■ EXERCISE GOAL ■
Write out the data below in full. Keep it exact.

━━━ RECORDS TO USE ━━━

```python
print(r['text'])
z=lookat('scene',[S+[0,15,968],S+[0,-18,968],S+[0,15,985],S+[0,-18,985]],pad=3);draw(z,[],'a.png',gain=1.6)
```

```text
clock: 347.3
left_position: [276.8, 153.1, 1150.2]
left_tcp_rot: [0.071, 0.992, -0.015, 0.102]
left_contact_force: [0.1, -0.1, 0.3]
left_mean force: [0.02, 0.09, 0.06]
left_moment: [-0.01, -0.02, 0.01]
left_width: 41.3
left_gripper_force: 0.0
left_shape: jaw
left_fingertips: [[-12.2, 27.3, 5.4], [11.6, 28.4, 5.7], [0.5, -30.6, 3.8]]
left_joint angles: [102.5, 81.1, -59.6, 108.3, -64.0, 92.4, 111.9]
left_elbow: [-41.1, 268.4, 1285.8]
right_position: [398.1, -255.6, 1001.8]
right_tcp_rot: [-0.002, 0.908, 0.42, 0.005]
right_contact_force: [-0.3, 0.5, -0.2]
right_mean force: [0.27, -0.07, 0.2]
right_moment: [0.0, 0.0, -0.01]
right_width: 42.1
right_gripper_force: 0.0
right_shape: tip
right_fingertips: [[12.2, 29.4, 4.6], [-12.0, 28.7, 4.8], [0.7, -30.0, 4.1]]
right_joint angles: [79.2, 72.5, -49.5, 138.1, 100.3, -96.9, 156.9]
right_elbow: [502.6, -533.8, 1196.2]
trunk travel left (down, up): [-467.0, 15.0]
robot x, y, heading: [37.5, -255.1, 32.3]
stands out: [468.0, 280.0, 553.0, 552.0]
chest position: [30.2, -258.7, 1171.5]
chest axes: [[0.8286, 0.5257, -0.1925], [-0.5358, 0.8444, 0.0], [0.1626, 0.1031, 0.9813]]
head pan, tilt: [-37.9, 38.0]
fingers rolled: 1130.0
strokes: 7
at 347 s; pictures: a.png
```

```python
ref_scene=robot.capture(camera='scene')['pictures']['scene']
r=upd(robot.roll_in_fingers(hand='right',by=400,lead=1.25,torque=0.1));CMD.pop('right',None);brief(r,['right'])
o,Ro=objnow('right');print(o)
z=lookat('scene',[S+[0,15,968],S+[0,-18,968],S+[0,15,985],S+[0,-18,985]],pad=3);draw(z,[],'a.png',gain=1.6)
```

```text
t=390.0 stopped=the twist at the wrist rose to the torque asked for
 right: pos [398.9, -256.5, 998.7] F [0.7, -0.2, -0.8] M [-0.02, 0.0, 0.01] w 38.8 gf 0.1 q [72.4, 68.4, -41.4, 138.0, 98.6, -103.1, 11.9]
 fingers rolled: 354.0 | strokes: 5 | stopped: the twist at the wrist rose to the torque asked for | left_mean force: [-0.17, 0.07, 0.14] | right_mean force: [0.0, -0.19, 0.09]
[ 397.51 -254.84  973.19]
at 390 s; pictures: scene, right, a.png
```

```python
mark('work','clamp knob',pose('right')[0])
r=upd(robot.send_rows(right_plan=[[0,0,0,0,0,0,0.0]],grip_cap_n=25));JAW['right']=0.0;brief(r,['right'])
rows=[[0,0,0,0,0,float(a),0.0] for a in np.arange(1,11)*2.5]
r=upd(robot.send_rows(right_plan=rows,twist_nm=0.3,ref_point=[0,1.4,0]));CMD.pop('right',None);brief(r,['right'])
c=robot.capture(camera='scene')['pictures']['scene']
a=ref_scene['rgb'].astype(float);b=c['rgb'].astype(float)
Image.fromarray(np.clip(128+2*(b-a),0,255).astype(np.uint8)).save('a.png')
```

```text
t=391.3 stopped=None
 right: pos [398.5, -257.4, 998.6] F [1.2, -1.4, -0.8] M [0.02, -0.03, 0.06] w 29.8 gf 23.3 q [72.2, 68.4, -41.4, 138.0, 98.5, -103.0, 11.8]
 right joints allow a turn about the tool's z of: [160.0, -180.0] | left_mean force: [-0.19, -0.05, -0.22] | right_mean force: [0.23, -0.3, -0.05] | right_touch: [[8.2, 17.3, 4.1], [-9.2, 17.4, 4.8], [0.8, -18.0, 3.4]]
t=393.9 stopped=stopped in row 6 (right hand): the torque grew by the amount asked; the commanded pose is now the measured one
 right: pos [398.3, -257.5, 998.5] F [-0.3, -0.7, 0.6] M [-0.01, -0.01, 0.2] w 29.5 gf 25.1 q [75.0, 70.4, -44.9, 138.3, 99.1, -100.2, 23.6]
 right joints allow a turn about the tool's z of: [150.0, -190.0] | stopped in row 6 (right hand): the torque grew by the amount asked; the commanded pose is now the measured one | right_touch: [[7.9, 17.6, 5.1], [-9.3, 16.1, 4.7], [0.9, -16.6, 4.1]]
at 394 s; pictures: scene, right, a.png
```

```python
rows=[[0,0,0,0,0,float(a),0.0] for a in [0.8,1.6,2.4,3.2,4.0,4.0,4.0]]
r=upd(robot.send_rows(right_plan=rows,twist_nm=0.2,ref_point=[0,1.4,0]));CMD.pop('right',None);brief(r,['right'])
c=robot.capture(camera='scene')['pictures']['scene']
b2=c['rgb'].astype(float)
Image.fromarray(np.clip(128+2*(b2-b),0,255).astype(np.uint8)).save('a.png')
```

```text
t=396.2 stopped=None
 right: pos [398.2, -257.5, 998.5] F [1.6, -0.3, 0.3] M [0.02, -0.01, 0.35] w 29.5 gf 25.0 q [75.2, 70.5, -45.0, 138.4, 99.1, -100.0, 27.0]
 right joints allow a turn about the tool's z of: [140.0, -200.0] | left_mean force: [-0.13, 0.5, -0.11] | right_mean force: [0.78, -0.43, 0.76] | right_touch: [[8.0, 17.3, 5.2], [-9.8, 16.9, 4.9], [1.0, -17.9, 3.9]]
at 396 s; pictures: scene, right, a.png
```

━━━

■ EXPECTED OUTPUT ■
```python
print(r['text'])
z=lookat('scene',[S+[0,15,968],S+[0,-18,968],S+[0,15,985],S+[0,-18,985]],pad=3);draw(z,[],'a.png',gain=1.6)
```

```text
clock: 347.3
left_position: [276.8, 153.1, 1150.2]
left_tcp_rot: [0.071, 0.992, -0.015, 0.102]
left_contact_force: [0.1, -0.1, 0.3]
left_mean force: [0.02, 0.09, 0.06]
left_moment: [-0.01, -0.02, 0.01]
left_width: 41.3
left_gripper_force: 0.0
left_shape: jaw
left_fingertips: [[-12.2, 27.3, 5.4], [11.6, 28.4, 5.7], [0.5, -30.6, 3.8]]
left_joint angles: [102.5, 81.1, -59.6, 108.3, -64.0, 92.4, 111.9]
left_elbow: [-41.1, 268.4, 1285.8]
right_position: [398.1, -255.6, 1001.8]
right_tcp_rot: [-0.002, 0.908, 0.42, 0.005]
right_contact_force: [-0.3, 0.5, -0.2]
right_mean force: [0.27, -0.07, 0.2]
right_moment: [0.0, 0.0, -0.01]
right_width: 42.1
right_gripper_force: 0.0
right_shape: tip
right_fingertips: [[12.2, 29.4, 4.6], [-12.0, 28.7, 4.8], [0.7, -30.0, 4.1]]
right_joint angles: [79.2, 72.5, -49.5, 138.1, 100.3, -96.9, 156.9]
right_elbow: [502.6, -533.8, 1196.2]
trunk travel left (down, up): [-467.0, 15.0]
robot x, y, heading: [37.5, -255.1, 32.3]
stands out: [468.0, 280.0, 553.0, 552.0]
chest position: [30.2, -258.7, 1171.5]
chest axes: [[0.8286, 0.5257, -0.1925], [-0.5358, 0.8444, 0.0], [0.1626, 0.1031, 0.9813]]
head pan, tilt: [-37.9, 38.0]
fingers rolled: 1130.0
strokes: 7
at 347 s; pictures: a.png
```

```python
ref_scene=robot.capture(camera='scene')['pictures']['scene']
r=upd(robot.roll_in_fingers(hand='right',by=400,lead=1.25,torque=0.1));CMD.pop('right',None);brief(r,['right'])
o,Ro=objnow('right');print(o)
z=lookat('scene',[S+[0,15,968],S+[0,-18,968],S+[0,15,985],S+[0,-18,985]],pad=3);draw(z,[],'a.png',gain=1.6)
```

```text
t=390.0 stopped=the twist at the wrist rose to the torque asked for
 right: pos [398.9, -256.5, 998.7] F [0.7, -0.2, -0.8] M [-0.02, 0.0, 0.01] w 38.8 gf 0.1 q [72.4, 68.4, -41.4, 138.0, 98.6, -103.1, 11.9]
 fingers rolled: 354.0 | strokes: 5 | stopped: the twist at the wrist rose to the torque asked for | left_mean force: [-0.17, 0.07, 0.14] | right_mean force: [0.0, -0.19, 0.09]
[ 397.51 -254.84  973.19]
at 390 s; pictures: scene, right, a.png
```

```python
mark('work','clamp knob',pose('right')[0])
r=upd(robot.send_rows(right_plan=[[0,0,0,0,0,0,0.0]],grip_cap_n=25));JAW['right']=0.0;brief(r,['right'])
rows=[[0,0,0,0,0,float(a),0.0] for a in np.arange(1,11)*2.5]
r=upd(robot.send_rows(right_plan=rows,twist_nm=0.3,ref_point=[0,1.4,0]));CMD.pop('right',None);brief(r,['right'])
c=robot.capture(camera='scene')['pictures']['scene']
a=ref_scene['rgb'].astype(float);b=c['rgb'].astype(float)
Image.fromarray(np.clip(128+2*(b-a),0,255).astype(np.uint8)).save('a.png')
```

```text
t=391.3 stopped=None
 right: pos [398.5, -257.4, 998.6] F [1.2, -1.4, -0.8] M [0.02, -0.03, 0.06] w 29.8 gf 23.3 q [72.2, 68.4, -41.4, 138.0, 98.5, -103.0, 11.8]
 right joints allow a turn about the tool's z of: [160.0, -180.0] | left_mean force: [-0.19, -0.05, -0.22] | right_mean force: [0.23, -0.3, -0.05] | right_touch: [[8.2, 17.3, 4.1], [-9.2, 17.4, 4.8], [0.8, -18.0, 3.4]]
t=393.9 stopped=stopped in row 6 (right hand): the torque grew by the amount asked; the commanded pose is now the measured one
 right: pos [398.3, -257.5, 998.5] F [-0.3, -0.7, 0.6] M [-0.01, -0.01, 0.2] w 29.5 gf 25.1 q [75.0, 70.4, -44.9, 138.3, 99.1, -100.2, 23.6]
 right joints allow a turn about the tool's z of: [150.0, -190.0] | stopped in row 6 (right hand): the torque grew by the amount asked; the commanded pose is now the measured one | right_touch: [[7.9, 17.6, 5.1], [-9.3, 16.1, 4.7], [0.9, -16.6, 4.1]]
at 394 s; pictures: scene, right, a.png
```

```python
rows=[[0,0,0,0,0,float(a),0.0] for a in [0.8,1.6,2.4,3.2,4.0,4.0,4.0]]
r=upd(robot.send_rows(right_plan=rows,twist_nm=0.2,ref_point=[0,1.4,0]));CMD.pop('right',None);brief(r,['right'])
c=robot.capture(camera='scene')['pictures']['scene']
b2=c['rgb'].astype(float)
Image.fromarray(np.clip(128+2*(b2-b),0,255).astype(np.uint8)).save('a.png')
```

```text
t=396.2 stopped=None
 right: pos [398.2, -257.5, 998.5] F [1.6, -0.3, 0.3] M [0.02, -0.01, 0.35] w 29.5 gf 25.0 q [75.2, 70.5, -45.0, 138.4, 99.1, -100.0, 27.0]
 right joints allow a turn about the tool's z of: [140.0, -200.0] | left_mean force: [-0.13, 0.5, -0.11] | right_mean force: [0.78, -0.43, 0.76] | right_touch: [[8.0, 17.3, 5.2], [-9.8, 16.9, 4.9], [1.0, -17.9, 3.9]]
at 396 s; pictures: scene, right, a.png
```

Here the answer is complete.